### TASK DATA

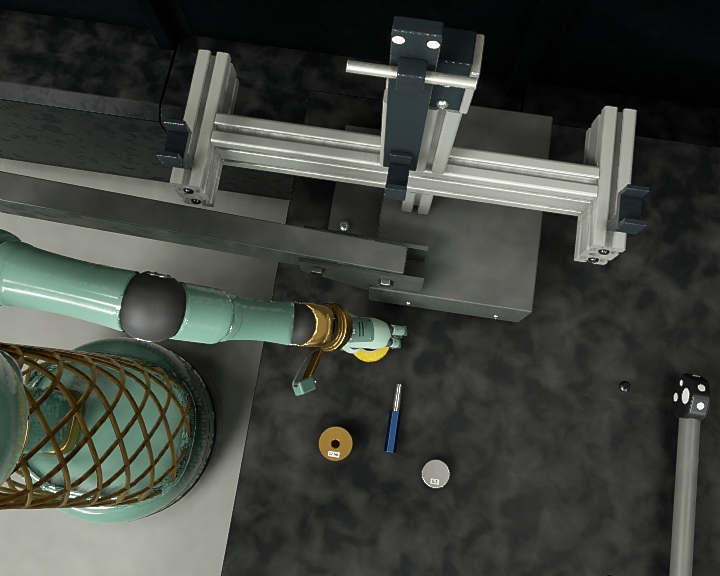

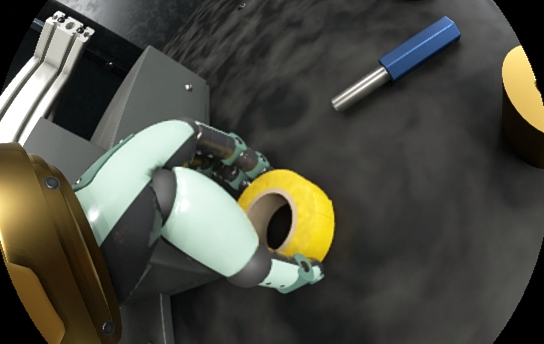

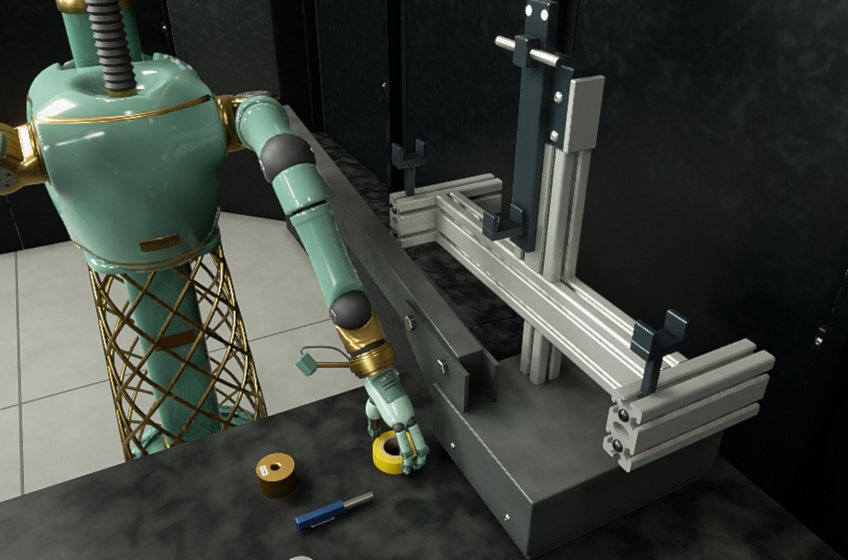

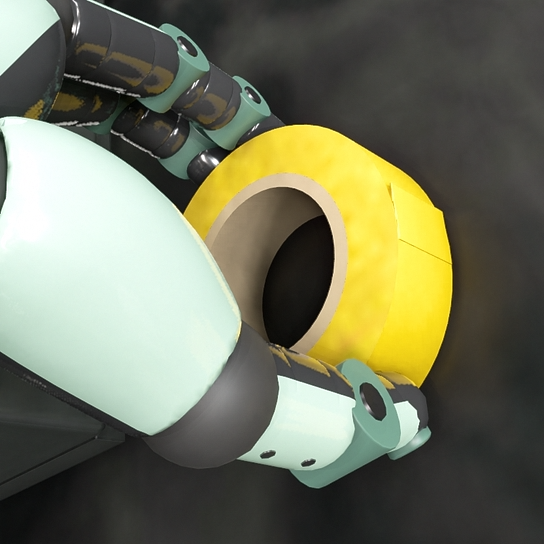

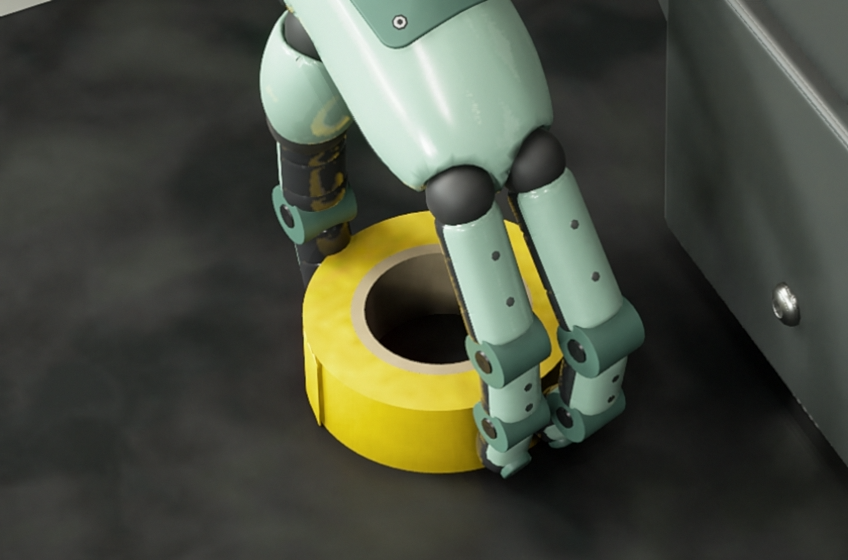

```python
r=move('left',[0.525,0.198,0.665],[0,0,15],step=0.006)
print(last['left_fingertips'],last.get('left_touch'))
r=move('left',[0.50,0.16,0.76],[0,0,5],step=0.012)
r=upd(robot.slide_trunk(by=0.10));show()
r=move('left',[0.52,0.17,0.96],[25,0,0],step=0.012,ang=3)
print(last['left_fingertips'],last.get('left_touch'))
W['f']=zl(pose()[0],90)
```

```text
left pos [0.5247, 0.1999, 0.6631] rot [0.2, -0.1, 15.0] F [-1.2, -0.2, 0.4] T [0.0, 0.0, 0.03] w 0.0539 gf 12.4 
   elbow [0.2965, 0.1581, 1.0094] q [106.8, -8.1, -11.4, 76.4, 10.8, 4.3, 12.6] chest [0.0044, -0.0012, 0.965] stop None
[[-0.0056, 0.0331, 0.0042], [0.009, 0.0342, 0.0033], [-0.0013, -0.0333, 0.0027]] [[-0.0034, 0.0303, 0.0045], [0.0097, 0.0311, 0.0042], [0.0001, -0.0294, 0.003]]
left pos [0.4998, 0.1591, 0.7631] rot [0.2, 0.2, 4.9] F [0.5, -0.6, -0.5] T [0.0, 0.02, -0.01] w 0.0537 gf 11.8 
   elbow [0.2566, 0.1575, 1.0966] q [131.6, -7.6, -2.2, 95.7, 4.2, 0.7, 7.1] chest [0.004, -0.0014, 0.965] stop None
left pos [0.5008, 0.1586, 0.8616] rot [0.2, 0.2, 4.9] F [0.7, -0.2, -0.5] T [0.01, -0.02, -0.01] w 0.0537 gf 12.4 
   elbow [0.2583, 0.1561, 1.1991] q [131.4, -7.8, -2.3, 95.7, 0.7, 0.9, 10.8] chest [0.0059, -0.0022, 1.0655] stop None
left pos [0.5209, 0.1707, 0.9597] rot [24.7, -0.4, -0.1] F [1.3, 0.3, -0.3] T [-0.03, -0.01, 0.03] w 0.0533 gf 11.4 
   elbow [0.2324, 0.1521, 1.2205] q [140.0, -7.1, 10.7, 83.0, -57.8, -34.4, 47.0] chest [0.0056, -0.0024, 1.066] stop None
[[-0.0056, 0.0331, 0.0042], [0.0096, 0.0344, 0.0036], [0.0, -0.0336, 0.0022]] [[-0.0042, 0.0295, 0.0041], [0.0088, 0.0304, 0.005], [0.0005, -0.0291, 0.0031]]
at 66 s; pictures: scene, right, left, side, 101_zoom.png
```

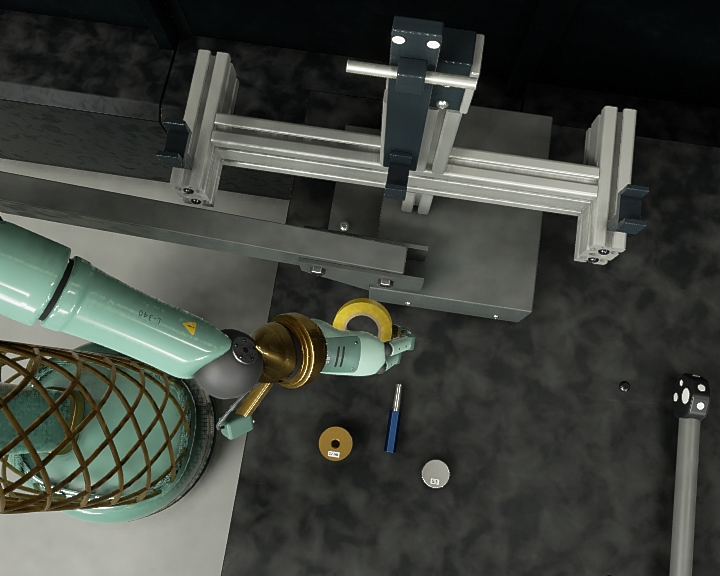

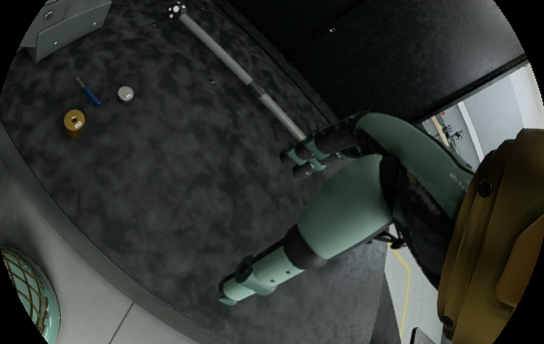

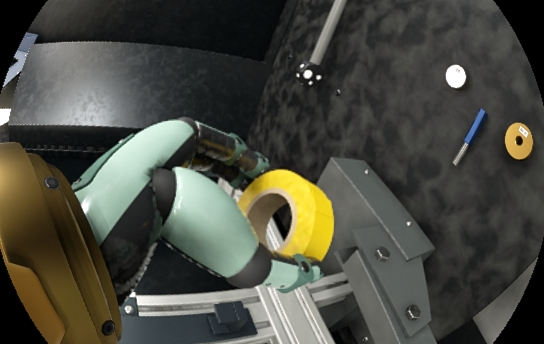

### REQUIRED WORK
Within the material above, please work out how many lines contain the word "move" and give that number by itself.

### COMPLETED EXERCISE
3